SURC 2025 Student Presentations
SUNY Undergraduate Research Conference Student Presentations

Style as Author and Author as Style: Analyzing the Ambivalent Baldwin

Authors: Jack Byrne, Mariel Rodney

SUNY Campus: Purchase College

Presentation Type: Oral

Location: UUW 325

Presentation #: 9

Timeslot: Session B 10:15-11:15 AM

Abstract: In this presentation, I argue that James Baldwin’s essays continue a critique of American sexual norms that Giovanni’s Room initiates. I arrive at this argument by posing a question: How does Baldwin’s work make visible a series of anxieties around depicting queer desire? I suggest that Baldwin’s work stylistically refuses simplistic models of sexual knowledge. The shared stylistic ambivalence of these two forms, one written in the mode of fiction, the others written using autobiographical address and analysis, forms the basis for my discussion.
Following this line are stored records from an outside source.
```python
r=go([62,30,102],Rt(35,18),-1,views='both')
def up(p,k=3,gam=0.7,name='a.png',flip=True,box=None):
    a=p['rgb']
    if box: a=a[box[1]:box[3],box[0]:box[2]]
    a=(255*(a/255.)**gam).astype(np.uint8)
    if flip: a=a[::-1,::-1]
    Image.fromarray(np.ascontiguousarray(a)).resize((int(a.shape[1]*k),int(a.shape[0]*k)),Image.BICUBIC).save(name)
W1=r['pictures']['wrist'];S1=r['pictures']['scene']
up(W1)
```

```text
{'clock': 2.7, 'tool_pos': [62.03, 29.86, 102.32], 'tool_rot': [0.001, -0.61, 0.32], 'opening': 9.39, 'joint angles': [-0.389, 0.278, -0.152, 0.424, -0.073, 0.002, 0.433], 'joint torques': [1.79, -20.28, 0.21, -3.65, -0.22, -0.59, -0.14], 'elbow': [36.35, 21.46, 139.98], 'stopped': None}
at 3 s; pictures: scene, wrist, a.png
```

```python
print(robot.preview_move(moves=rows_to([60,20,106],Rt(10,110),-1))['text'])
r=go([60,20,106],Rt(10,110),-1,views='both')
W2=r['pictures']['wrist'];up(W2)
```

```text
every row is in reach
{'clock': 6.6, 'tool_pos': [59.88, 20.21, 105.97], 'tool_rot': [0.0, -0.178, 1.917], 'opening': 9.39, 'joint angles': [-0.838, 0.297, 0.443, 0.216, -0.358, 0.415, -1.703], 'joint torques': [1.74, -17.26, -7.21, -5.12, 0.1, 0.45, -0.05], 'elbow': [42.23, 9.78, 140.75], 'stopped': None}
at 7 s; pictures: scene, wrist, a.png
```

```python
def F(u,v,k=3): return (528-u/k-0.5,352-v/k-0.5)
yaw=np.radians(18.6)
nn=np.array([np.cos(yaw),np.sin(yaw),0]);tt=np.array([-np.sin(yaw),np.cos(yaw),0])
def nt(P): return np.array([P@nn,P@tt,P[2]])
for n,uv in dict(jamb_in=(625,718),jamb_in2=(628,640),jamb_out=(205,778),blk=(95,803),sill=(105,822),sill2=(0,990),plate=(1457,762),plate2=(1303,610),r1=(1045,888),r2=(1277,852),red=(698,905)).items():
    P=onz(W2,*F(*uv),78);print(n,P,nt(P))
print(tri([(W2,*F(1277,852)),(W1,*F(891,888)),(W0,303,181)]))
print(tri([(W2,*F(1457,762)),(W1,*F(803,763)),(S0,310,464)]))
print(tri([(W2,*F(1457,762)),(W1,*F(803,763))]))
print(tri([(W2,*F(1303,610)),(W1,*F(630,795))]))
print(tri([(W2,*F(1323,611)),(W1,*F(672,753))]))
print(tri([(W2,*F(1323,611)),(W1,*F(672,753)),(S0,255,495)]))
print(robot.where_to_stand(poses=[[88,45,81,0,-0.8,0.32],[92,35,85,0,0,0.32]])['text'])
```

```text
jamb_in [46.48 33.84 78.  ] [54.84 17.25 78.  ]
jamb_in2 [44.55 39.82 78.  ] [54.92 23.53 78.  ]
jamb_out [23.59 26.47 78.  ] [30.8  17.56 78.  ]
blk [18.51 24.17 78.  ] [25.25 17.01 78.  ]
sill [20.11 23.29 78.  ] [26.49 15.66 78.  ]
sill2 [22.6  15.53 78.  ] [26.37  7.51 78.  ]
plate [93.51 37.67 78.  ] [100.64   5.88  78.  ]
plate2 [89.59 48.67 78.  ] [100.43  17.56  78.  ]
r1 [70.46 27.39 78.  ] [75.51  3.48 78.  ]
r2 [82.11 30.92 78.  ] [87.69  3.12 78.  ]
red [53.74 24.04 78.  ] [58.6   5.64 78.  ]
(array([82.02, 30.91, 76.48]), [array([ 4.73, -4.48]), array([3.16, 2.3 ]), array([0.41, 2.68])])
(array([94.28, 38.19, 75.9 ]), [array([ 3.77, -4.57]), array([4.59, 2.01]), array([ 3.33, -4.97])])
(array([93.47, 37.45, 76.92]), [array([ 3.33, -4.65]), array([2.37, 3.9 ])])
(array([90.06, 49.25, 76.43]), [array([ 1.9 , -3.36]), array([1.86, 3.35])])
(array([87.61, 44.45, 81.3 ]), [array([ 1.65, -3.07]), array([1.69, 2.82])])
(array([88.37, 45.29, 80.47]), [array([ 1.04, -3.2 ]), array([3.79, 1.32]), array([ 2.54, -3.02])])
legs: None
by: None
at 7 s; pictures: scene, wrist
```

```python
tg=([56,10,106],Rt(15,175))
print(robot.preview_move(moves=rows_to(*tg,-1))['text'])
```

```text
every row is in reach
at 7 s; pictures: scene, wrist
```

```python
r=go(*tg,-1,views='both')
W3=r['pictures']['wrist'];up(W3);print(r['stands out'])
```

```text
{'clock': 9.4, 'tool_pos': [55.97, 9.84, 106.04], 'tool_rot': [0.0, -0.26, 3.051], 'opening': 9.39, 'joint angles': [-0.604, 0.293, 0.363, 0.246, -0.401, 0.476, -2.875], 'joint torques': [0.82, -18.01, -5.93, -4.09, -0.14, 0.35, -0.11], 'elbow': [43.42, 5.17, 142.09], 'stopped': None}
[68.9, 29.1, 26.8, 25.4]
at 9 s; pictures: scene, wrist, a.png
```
My methodology builds off of recent scholarship on Baldwin that reconsiders his contributions to queer theory and fiction. Throughout Giovanni’s Room, Baldwin strategically uses long, qualifying sentences that are constantly shifting, providing descriptions only to further complicate them in the next breath. No statement ever stands on its own, making for a reading experience that can only be described as ambivalent; the reader must sit with contradiction. On the one hand, this syntactic ambivalence structurally mirrors David’s ambivalence as a character in the novel; he refuses to accept his same-sex desire at the same time that his desire compels consummation. This structural and thematic ambivalence in Giovanni’s Room is mirrored in Baldwin’s strategic use of the personal essay as a genre. I argue that given these shared strategies, the stylistic ambivalence in Giovanni's Room cannot be fully understood without the contextualization provided by his essays.